Earthquake Hazard Maps - maps showing estimated probability of high ground shaking. Areas with the highest probability include western U.S. (plate boundary), Central U.S. near St. Louis (because of 1811, 1812 earthquakes), South Carolina (magnitude 7+ earthquake there in 1866).

Earthquake Hazard and Earthquake Risk

• Seismic hazard - probability of ground shaking exceeding some level (like 1 g) within some time period (like 50 years) at each location
• Seismic Risk - combination of Seismic Hazard with Population Expopsure and Infrastructure Vulnerability. Seismic hazard in Alaska and California is about the same, but Seismic Risk is Alaska is much less because of very low population
• Can't do anything about seismic hazard (except understand it and be aware of it)
• Can do something about Seismic Risk
  • Understand hazard
  • Land use regulations - don't build in dangerous areas
  • Building Codes
  • Emergency reponse
  • Real Time earthquake warnings (?)

Earthquake prediction and hazard

• A good prediction must specify location, magnitude, and time of the impending earthquake (no predictions yet reliably do all three).
• A prediction method must also be able to be understood and used by people other than just the originator (transferability).
• Approaches attempted have been
  • Microearthquakes (precursors or foreshocks)
  • Changes in elevation/tilt ( ground deformation)
  • Changing rock properties (seismic velocity, electrical resistivity, porosity,…) (all likely affected by opening/closing of small cracks in rock around faults)
• Water in wells - water levels, radon gas in wells
• Animal behavior - fails the 'transferability' test

Long Term Forecasts

• Paleoseismology - prehistorical record from earthquake trenching enabling estimating the recurrence interval over a longer time period - used along the San Andreas Fault
• Seismic gap theory ( short segments of active faults may show a time period with a lack of activity suggesting a higher likelihood of an earthquake occurring there)

Intermediate Term Forcasts - Monitoring building of stress on faults might enable prediction on time scale of months (not yet proven)

Very short term earthquake warning - put seismographs very near known faults. Sensors could give 30 seconds or so of warning to major cities.

Earthquake Hazard in Arizona. There are 3 general areas in Arizona where earthquake hazard is modest (but in nearly all of Arizona the hazard is much less than in California)

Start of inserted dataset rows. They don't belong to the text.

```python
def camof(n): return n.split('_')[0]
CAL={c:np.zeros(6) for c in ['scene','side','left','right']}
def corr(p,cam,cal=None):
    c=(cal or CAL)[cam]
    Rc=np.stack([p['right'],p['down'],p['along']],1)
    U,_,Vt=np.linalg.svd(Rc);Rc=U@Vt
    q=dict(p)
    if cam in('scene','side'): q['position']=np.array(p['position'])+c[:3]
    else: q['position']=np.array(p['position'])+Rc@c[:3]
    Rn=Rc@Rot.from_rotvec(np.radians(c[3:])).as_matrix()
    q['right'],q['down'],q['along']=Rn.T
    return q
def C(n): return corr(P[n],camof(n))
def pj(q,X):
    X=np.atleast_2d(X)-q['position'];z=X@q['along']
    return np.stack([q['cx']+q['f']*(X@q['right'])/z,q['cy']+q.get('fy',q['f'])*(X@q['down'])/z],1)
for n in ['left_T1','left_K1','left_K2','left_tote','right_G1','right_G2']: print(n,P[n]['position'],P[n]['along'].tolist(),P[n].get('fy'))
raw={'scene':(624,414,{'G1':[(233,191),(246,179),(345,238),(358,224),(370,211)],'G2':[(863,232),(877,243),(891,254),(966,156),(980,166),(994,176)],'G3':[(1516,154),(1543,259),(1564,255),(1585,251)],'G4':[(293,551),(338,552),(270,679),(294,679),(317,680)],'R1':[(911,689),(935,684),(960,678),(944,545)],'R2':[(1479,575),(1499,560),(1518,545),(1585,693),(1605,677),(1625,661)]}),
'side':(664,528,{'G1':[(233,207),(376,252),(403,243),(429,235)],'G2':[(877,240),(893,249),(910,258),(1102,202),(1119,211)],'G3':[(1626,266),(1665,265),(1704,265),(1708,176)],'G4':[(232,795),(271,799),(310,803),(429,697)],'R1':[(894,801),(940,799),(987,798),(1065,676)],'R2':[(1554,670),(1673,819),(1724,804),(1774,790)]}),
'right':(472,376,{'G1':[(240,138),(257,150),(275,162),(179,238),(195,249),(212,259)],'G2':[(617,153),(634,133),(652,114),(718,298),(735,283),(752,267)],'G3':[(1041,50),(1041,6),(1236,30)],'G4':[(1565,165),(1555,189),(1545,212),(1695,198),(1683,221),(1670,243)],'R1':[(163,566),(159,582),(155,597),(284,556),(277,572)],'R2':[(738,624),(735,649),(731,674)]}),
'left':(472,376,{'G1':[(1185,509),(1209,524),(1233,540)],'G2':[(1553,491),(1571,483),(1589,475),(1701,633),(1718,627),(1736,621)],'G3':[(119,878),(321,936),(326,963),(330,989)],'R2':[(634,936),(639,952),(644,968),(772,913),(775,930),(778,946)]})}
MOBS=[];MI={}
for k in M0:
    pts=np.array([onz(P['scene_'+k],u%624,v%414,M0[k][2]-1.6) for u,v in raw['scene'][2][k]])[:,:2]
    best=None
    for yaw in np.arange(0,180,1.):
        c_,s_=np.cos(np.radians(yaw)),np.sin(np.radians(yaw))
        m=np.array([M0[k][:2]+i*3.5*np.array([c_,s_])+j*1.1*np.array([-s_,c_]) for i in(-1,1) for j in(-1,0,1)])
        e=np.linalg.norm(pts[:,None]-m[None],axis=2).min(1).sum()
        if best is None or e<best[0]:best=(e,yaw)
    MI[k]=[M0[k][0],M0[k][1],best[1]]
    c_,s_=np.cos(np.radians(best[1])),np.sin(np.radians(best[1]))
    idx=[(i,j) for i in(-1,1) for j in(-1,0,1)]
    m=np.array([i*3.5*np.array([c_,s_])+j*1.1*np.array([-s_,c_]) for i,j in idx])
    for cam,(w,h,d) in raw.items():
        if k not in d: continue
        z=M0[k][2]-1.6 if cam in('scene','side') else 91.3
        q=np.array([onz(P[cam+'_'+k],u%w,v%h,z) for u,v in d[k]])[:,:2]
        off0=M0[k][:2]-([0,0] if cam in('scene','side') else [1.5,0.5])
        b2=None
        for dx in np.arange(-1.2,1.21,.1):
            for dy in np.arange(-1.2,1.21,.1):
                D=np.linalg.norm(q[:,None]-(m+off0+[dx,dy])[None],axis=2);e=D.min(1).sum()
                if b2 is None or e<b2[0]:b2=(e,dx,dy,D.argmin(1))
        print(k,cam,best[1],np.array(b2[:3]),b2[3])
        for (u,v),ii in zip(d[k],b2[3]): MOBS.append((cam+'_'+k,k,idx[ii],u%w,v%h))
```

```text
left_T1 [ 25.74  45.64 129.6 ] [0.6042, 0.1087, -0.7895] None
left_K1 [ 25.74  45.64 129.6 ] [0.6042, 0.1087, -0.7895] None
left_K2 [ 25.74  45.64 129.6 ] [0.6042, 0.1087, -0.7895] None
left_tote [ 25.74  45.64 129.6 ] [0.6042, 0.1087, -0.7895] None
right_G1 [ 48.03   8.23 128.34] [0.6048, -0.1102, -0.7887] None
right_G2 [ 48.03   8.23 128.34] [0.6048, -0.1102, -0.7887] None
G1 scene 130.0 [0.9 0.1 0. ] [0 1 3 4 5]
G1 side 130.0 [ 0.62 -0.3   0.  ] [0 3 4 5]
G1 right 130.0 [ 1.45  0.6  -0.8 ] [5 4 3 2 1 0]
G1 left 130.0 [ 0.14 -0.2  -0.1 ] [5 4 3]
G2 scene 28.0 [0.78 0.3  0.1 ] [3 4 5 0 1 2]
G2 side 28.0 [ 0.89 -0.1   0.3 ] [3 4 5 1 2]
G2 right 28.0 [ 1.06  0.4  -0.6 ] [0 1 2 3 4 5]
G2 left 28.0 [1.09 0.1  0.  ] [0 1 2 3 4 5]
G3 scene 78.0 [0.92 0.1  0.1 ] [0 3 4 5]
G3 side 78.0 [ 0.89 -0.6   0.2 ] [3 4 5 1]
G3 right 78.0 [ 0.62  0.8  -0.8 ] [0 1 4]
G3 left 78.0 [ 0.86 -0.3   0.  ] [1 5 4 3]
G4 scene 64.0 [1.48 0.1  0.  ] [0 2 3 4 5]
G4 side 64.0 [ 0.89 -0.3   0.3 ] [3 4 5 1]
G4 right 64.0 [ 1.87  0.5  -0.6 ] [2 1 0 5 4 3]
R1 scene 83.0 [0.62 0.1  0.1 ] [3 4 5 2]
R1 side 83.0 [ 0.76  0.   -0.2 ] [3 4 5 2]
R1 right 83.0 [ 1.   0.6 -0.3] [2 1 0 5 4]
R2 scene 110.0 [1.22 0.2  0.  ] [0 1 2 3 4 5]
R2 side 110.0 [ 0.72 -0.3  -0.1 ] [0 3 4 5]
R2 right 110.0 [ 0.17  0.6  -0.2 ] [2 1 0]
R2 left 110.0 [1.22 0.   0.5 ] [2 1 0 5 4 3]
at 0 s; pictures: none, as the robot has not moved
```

• Earthquakes along San Andreas Fault in Southern California. Southwest corner of the state and city of Yuma have hazard from these earthquakes
• Northwest corner - from Flagstaff across Grand Canyon to Utah. Many small earthquakes, a few as big as magnitude 6. Caused by tectonic uplift?
• Southeast corner - a few small earthquakes, but in 1887 a magnitude 7 earthquake occurred just across the border in Mexico. It is not a plate boundary, the cause is not well understood.